約14カ月ぶりに放たれるニューシングル「hammer ska」。そこには3曲3様の楽曲が収められいるだけはなく、それぞれに深いメッセージが込められている。しかし、その想いの大本はひとつだという。
取材:土内 昇

昨年9月にアルバム『Life is sweet』を出してからずっとライヴをしている印象があるのですが、その中で今回のシングルの曲を作ったということですか?

TAKUMA
そうですね。ツアーの時期に録り溜めたメロディーであったり、歌詞であったり、トピックとかが入ってます。ライヴでの自分たちというか、一夜一夜挑んできたライヴや、その場にいたお客さんからもらったものも多いと思いますね。

そういう中で「hammer ska」は生まれたと?

TAKUMA
「hammer ska」はレコーディングの後半ですね。具体的な方向性があったわけじゃないんですけど、パッと聴いた時の直感で“なんか、しっくりこえへんな”ってなって、3曲あったうちの1曲をバラして作ったんですよ。

もとあった曲を再構築して?

TAKUMA
一から作り直しました。新たにネタ作りをしたんで、前に作っていたもので代用したりすることはなかったです。だから、無我夢中でやってました。2曲目と3曲目はネタがあったし、イメージもあって作ったんですけど、この1曲目は“ギター持って、適当に弾いてみて”って言われて出てくるフレーズを曲にしていく作業に近かったですね。
KOUICHI
あんまり深く考えずに、自分が感じるままにやってましたね。頭で考えずにやってたというか。
TAKUMA
思わず出てしまう演奏というか、フレーズをどんどん乗せていったというか…遠目から曲を見て“こういう骨格やから、ここはふくよかな肉付きのほうがええな”という作業がなかったですね。

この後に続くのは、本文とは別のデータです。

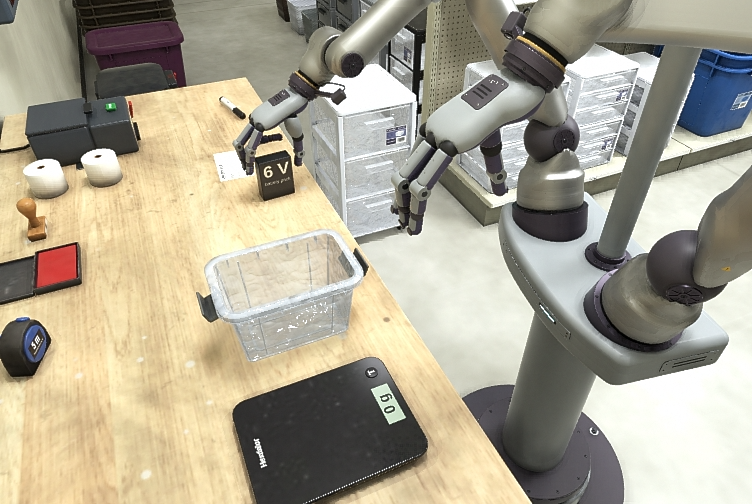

アカペラから始まるし、言葉の強い曲だと思ったのですが、そういうイメージが最初からあったわけでもなく?

TAKUMA
なかったですね。歌いたいメッセージやトピックというのはおぼろげにはあったんですけど…まぁ、さんざん時間がかかったわりには、取りかかってから早かったですね。最初の3曲を作って、そのうちの1曲をバラして「hammer ska」を作ろうとするまでは時間がかかったんですけど、そこからはあんまり衝突することもなく。なんか、“あぁ、こういう方向か”みたいなものがあったというか。
NAOKI
全体像を見た時に“速い感じかな”という感じだったし、だいたいの展開ができた時には“こういう音質のほうが迫力があるやろな”っていうのも見えてましたね。
KOUICHI
だから、結構話し合いながらやってましたよ。今までのシングルよりもさらに言い合いして、“こういうふうにしたほうがええんちゃう?”って。
NAOKI
歌詞はまだでしたけど、ざっくりとしたメロディーがあったんで、それを活かすことを考えてベースも音を作っていったし、リズム隊としても細かいフレーズを優先するっていうより、全体像を見ながら曲が活きることを考えましたね。

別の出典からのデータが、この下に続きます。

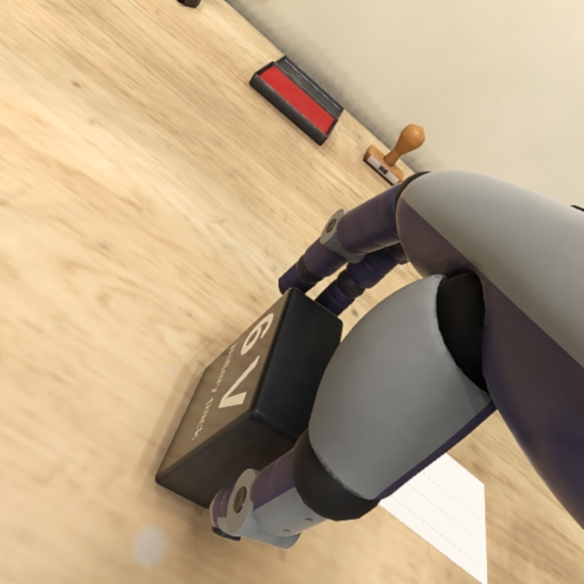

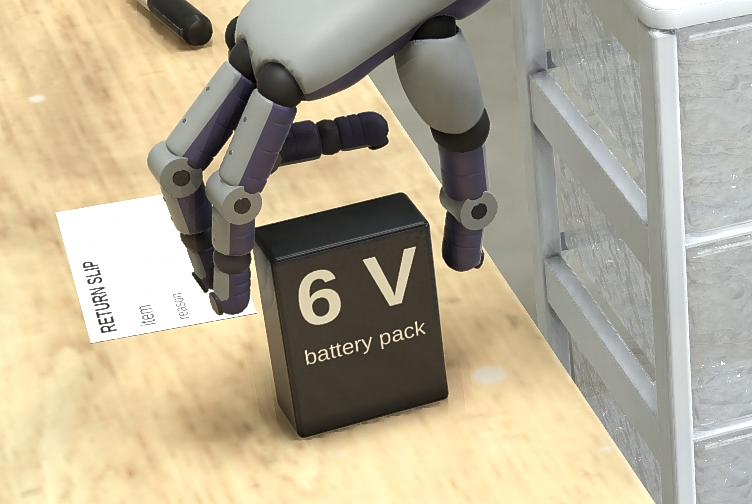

そういう過程で、いろいろなものをなぎ倒してくような力強いサウンドが築かれていったわけですね。では、歌詞は?

TAKUMA
伝えたいことはおぼろげにあったんですけど、歌詞として存在しているっていうわけではなくて…だから、それを言葉とメロディーにハメっていったというか。今まではトピックが常にいっぱいあって、曲が出来上がった時点で“この曲やったらどういうことを歌ったらいいかな?”って選んだり、考えたりする作業があるんですけど、今回は“こういうことを歌いたい!”というのが見えていたんで、メッセージをどうするかって考えることはなかったですね。

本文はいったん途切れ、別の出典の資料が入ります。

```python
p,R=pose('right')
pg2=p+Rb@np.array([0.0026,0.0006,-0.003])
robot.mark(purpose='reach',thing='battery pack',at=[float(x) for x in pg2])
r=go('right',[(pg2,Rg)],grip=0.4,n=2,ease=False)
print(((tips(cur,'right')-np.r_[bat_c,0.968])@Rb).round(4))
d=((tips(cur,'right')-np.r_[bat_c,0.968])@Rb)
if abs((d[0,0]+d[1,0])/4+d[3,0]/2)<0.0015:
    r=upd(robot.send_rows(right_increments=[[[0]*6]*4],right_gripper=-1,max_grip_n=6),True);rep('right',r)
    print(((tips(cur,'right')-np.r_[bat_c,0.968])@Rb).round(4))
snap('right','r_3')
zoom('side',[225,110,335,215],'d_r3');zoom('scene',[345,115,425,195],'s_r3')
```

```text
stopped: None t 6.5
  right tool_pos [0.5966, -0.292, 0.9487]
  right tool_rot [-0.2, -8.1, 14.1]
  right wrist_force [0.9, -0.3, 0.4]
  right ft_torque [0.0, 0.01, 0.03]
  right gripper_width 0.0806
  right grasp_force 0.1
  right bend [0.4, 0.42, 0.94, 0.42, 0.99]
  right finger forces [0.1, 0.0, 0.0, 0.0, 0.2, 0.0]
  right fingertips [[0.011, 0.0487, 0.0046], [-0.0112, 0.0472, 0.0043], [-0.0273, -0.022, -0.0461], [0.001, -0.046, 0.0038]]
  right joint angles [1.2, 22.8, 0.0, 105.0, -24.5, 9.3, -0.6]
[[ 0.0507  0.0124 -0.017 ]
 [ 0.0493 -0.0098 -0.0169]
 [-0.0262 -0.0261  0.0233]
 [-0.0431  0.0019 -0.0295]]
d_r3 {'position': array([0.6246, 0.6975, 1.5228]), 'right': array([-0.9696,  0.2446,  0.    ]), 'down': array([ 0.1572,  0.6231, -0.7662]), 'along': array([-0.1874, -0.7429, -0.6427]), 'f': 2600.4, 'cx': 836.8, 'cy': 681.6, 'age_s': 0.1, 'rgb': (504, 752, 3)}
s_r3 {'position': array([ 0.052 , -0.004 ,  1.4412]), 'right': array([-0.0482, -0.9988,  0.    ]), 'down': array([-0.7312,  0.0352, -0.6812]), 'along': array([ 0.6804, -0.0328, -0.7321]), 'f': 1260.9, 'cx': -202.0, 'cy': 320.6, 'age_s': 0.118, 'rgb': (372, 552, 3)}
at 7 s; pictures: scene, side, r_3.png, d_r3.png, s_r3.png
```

「hammer ska」では“勇気を持たなきゃダメだ”とメッセージしているわけですが、なぜそういうメッセージが出てきたのでしょうか?

TAKUMA
…それは分からないですね。今回、歌詞の内容は3曲とも違うんですけど、大本になっている想いは同じなんですよ。2曲目の「rainy morning」も歌の中の言葉上は最終的に一歩を踏み出すようなイメージなんですけど、自分の中に浮かんでいる風景では結局踏み出せなかったり、過ぎたことを眺めている…分かっているんだけど何もできないでいる自分が、朝方の雨空を呆然と見上げている状態なんですね。“明日、行動に移そう”ってつぶやいているだけっていうか。しかも、どっちかって言ったら、行動に移すことはできないんじゃないかって思っている。“もう何もできへん!”って呆然と雨空を見上げている状態なんです。比喩的な表現や文学的な表現がしたいわけじゃないんですけど、物語の起承転結を求めているわけではなくて…心の中の描写なんですよ。葛藤というよりも、叫びっていうか。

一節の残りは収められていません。